Bundestrainer Joachim Löw hat den Verfall der Sitten in der Bundesliga beklagt und die Provokateure an den Pranger gestellt.

"Leider gibt es in der Bundesliga immer wieder Begegnungen, die durch Provokationen mancher Spieler hektisch ablaufen. Das sorgt für den Verlust der fußballerischen Qualität", schrieb Löw in einer Kolumne für die "Sport Bild": "Deshalb vertrete ich die Meinung: Akteure, die auf dem Platz den Gegner mit Sprüchen, Tritten auf den Fuß oder ständigem Trikot-Zupfen provozieren, schaden einem erfolgreichen Spiel."

In der Bundesliga hat vor allem Abwehrspieler Maik Franz von Eintracht Frankfurt den Ruf eines Provokateurs.

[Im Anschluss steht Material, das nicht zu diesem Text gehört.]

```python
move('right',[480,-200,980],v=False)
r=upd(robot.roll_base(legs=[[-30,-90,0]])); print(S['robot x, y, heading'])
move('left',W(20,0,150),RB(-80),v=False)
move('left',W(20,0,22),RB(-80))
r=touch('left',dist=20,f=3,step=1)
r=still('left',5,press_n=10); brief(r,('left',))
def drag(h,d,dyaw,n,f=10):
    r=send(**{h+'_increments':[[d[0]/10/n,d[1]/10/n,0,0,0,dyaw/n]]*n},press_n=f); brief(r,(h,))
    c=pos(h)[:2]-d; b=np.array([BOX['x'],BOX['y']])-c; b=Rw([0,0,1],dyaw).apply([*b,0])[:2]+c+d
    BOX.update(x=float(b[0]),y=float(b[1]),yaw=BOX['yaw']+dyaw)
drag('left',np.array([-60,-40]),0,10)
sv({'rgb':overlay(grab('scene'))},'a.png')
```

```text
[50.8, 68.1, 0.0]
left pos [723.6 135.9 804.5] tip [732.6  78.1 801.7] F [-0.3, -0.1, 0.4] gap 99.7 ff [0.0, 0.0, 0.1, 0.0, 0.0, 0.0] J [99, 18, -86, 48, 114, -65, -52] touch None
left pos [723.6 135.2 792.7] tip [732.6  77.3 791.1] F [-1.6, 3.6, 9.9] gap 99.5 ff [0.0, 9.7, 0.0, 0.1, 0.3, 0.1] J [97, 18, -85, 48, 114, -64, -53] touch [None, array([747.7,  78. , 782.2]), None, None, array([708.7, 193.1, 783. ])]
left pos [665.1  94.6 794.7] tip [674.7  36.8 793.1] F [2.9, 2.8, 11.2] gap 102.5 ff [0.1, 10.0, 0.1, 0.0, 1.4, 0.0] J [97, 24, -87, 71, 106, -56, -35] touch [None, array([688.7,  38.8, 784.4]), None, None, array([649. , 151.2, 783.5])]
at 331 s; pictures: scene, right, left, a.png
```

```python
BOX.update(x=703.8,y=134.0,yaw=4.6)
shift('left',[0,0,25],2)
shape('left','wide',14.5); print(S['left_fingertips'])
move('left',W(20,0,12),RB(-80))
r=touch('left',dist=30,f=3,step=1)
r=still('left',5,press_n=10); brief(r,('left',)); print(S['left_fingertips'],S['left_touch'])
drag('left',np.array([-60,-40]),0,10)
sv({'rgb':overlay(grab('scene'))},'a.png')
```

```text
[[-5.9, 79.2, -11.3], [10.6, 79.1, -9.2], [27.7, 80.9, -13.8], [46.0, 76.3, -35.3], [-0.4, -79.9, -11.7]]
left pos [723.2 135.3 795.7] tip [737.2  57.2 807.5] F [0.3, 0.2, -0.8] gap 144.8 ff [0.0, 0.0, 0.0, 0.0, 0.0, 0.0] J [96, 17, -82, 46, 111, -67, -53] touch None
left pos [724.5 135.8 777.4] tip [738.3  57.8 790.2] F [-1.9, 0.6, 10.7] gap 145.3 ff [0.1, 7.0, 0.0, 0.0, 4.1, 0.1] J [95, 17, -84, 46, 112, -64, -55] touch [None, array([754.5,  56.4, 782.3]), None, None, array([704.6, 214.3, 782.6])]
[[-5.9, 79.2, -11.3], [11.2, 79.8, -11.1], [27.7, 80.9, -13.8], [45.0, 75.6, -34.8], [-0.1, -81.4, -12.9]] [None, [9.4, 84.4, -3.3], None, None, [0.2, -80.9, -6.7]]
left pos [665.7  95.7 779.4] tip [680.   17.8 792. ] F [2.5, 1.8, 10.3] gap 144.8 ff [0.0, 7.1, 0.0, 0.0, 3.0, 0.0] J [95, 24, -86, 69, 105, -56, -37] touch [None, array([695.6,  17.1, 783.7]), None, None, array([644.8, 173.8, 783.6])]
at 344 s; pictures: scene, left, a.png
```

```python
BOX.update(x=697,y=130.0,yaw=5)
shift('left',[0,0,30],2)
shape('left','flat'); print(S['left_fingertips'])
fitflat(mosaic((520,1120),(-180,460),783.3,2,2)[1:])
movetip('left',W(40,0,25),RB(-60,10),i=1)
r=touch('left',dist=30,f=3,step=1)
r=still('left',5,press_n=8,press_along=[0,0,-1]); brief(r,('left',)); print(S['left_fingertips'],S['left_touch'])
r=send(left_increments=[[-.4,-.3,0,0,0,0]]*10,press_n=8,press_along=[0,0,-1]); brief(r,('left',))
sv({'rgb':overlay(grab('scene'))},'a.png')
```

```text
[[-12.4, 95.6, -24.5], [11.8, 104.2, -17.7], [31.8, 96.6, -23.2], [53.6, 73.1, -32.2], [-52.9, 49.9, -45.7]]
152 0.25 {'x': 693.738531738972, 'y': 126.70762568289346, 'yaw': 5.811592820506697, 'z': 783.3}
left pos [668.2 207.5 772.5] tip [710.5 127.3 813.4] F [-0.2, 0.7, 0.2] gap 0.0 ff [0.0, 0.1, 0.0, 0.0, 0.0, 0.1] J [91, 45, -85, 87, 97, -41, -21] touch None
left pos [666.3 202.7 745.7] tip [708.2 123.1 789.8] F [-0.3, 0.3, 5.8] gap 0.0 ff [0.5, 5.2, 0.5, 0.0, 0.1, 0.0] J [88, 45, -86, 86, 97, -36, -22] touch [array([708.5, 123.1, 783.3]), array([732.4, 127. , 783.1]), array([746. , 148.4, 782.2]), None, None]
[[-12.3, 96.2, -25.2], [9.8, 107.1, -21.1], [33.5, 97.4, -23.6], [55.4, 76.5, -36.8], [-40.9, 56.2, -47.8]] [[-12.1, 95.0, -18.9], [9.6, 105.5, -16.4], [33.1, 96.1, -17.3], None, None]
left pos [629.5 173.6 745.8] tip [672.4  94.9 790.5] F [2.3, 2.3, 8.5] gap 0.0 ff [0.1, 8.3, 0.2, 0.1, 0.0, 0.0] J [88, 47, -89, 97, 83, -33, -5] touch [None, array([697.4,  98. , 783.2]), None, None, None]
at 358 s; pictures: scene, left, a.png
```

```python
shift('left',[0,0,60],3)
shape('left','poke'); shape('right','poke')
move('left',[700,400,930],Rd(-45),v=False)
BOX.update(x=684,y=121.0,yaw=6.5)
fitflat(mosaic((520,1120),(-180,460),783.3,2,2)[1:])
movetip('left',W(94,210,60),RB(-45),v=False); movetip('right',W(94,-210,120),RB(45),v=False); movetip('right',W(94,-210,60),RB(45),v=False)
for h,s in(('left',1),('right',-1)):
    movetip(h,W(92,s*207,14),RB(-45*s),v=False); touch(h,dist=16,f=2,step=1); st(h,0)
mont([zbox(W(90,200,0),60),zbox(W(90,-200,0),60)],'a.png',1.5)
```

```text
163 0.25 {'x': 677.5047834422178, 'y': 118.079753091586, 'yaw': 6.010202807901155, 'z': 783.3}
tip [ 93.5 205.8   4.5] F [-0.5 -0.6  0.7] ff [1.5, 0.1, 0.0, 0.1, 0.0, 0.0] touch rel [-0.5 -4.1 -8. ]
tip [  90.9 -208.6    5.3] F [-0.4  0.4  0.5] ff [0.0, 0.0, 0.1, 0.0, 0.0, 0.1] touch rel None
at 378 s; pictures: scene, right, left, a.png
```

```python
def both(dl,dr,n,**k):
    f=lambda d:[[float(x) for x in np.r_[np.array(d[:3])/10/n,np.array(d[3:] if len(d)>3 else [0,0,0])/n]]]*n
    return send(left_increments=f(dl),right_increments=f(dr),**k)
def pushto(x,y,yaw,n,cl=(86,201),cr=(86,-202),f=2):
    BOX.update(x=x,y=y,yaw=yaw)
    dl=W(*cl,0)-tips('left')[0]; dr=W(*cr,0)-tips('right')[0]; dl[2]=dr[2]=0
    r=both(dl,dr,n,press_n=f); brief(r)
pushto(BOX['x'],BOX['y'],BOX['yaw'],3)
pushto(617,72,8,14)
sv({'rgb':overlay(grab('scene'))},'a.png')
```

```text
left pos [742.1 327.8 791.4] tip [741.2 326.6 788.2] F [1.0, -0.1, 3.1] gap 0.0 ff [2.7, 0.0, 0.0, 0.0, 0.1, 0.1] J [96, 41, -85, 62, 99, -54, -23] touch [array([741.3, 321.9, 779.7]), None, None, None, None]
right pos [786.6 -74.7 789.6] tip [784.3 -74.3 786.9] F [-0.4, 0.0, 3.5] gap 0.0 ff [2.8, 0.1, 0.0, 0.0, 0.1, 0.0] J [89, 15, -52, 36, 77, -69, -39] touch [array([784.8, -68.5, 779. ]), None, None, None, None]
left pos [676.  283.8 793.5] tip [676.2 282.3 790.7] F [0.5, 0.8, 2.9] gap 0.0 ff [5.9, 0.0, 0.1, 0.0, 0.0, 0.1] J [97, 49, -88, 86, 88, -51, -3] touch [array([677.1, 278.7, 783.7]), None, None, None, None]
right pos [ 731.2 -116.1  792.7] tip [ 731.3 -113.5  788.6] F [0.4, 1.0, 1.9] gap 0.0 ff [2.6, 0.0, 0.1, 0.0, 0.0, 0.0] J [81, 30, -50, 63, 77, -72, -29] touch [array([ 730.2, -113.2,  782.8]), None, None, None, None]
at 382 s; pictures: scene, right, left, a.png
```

Einen Spieler aus der Eliteklasse wollte Löw allerdings nicht als negatives Beispiel heranziehen. Der Bundestrainer bezog sich stattdessen auf den Engländer Peter Crouch vom Premier-League-Klub Tottenham Hotspur. Crouch hatte im Viertelfinale der Champions League bei Real Madrid nach zwei groben Fouls innerhalb weniger Minuten schon in der Anfangsphase die Gelb-Rote Karte gesehen.

"Wer so spielt, muss mit den Folgen für sich und seine Mannschaft leben und ist dann auch daran schuld, wenn das Spiel negativ verläuft", erklärte Löw, der Mittelfeldspieler Sven Bender vom Spitzenreiter Borussia Dortmund als positives Beispiel anführte: "Er ist klasse in der Ball-Eroberung, erfüllt seine Aufgabe, reklamiert nicht bei Schiedsrichter-Entscheidungen und provoziert auch nicht den Gegner. Er konzentriert sich nur auf seine Aufgabe."

Ein ähnlich gutes Zeugnis stellte Löw seinen Nationalspielern Sami Khedira und Philipp Lahm aus: "Sie konzentrieren sich auf den Fußball und fallen nicht durch eine große Theatralik oder unnötige Fouls auf."